Livro: Acemoglu & Robinson – Por que As Nações Fracassam - Capítulo 9
Livro: Acemoglu & Robinson – Por que As Nações Fracassam
Pgs. 241-267
"CAPÍTULO 9: "REVERTENDO O DESENVOLVIMENTO"
240 - Os portugueses intentavam dominar o comércio de singulares especiarias do Sudeste Asiático. Porém, encontraram resistência. Como os monarcas absolutos europeus, os reis do Sudeste Asiático dependiam basicamente do comércio como fonte de renda, e tanto se dedicavam pessoalmente a ele quanto concediam monopólios para as elites locais e estrangeiras. Como na Europa absolutista, essa estratégia gerou algum crescimento econômico, embora oferecesse um conjunto de instituições econômicas que estava longe de ser o ideal para a prosperidade econômica, com barreiras alfandegárias significativas e direitos de propriedade predominantemente instáveis.
241 - Foram os holandeses que consumaram o sonho português para a região da Indonésia. ...Assim, em 1600 persuadiram o governante de Ambon a assinar um contrato de exclusividade, que lhes conferia o monopólio do comércio local de cravo-da-índia. Com a fundação da Companhia Holandesa das Índias Orientais em 1602, os holandeses acabaram levando a melhor em suas tentativas de se apoderar de todo o comércio de especiarias e eliminar seus concorrentes, por bem ou por mal. Tanto pior para o Sudeste Asiático. A Companhia Holandesa das Índias Orientais foi, depois da Companhia Inglesa das Índias Orientais, a segunda sociedade anônima por ações europeia – dois marcos no desenvolvimento das corporações modernas, que mais tarde desempenhariam papel central no crescimento industrial europeu. Foi também a segunda empresa a dispor de Exército próprio, com suficiente poder para travar guerras e colonizar terras estrangeiras. Lançando mão do poderio militar da companhia, os holandeses trataram de tirar do caminho todos os potenciais obstáculos ao seu tratado com o governante de Ambon. Assim, em 1605 capturaram um forte estratégico dos portugueses e afastaram à força todos os demais mercadores. Expandiram-se então para as Molucas do Norte, obrigando os soberanos de Tidore, Ternate e Bacan a vedar o cultivo e a comercialização do cravo-da-índia em seus territórios.
242 - ...O regime vigente emAmbon era similar ao de boa parte da Europa e das Américas na mesma época. Seus cidadãos pagavam tributos ao governante local e eram submetidos a trabalhos forçados. Os holandeses assumiram o controle e intensificaram o sistema, de modo a extrair mais trabalho e maior quantidade de cravo da ilha.

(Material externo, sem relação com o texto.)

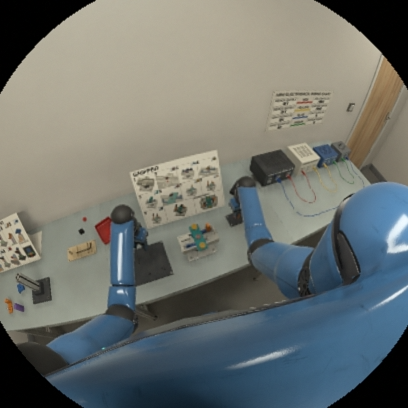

243 - ...Nas Ilhas Banda - também da região - só havia aldeias com assembleias de cidadãos. Ou seja, eram pequenas cidades-estados autônomas, sem hierarquia social ou política. A tpatica teria que ser diferente, por não haver poder centralizado a fim de assinar contratos de exclusividade/monopólio comercial. A princípio, isso significou que os holandeses teriam de concorrer com os mercadores ingleses, portugueses, indianos e chineses, perdendo as especiarias para os adversários sempre que não pagassem preços altos o bastante.

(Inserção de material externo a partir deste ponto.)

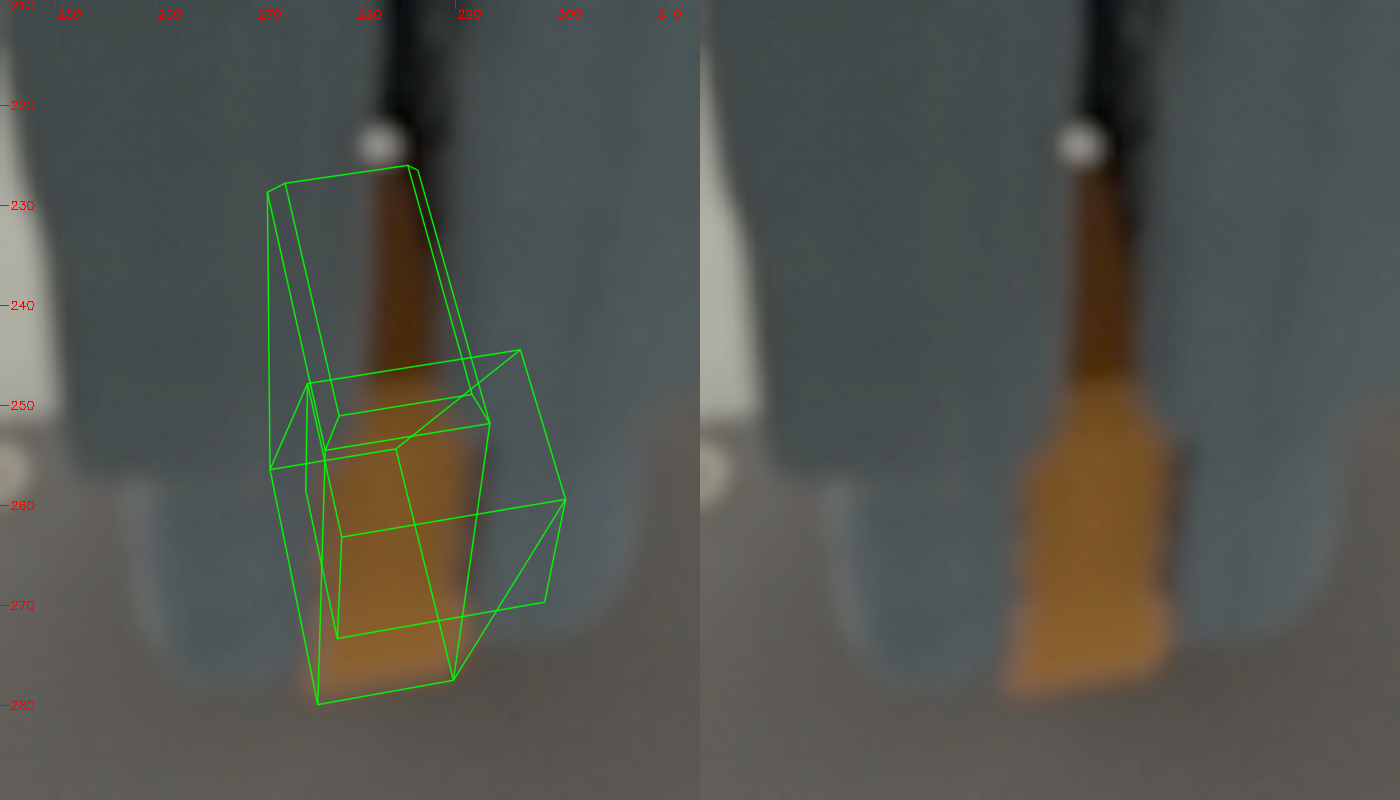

244 - ...A solução? Em 1618, Coen fundou Batávia, na Ilha de Java, como nova capital da Companhia Holandesa das Índias Orientais. Em 1621, dirigiu-se a Banda com uma esquadra e tratou de massacrar quase toda a população das ilhas – provavelmente umas 15 mil pessoas. Todos os líderes foram executados com os demais e apenas alguns permaneceram vivos – em número suficiente para preservar o know-how necessário à produção das especiarias. Concluído o genocídio, Coen instaurou a estrutura política e econômica necessária para seu plano: uma sociedade de plantation. As ilhas foram divididas em 68 lotes, confiados a 68 holandeses, em sua maioria funcionários ou ex-funcionários da Companhia Holandesa das Índias Orientais. Compraram escravos para complementar os sobreviventes.
245 - Os efeitos de todo esse modelo colonial: Os holandeses espalharam a estratégia que aperfeiçoaram nas Molucas para a região inteira, com profundas implicações para as instituições políticas e econômicas do resto do Sudeste Asiático. O longo processo de expansão comercial de diversos Estados da região, iniciado no século XIV, entrou em retrocesso. Mesmo aqueles que não chegaram a ser diretamente submetidos ao poder colonial e esmagados pela Companhia Holandesa das Índias Orientais fecharam-se e abandonaram o comércio. A incipiente transformação econômica e política no Sudeste Asiático foi interrompida.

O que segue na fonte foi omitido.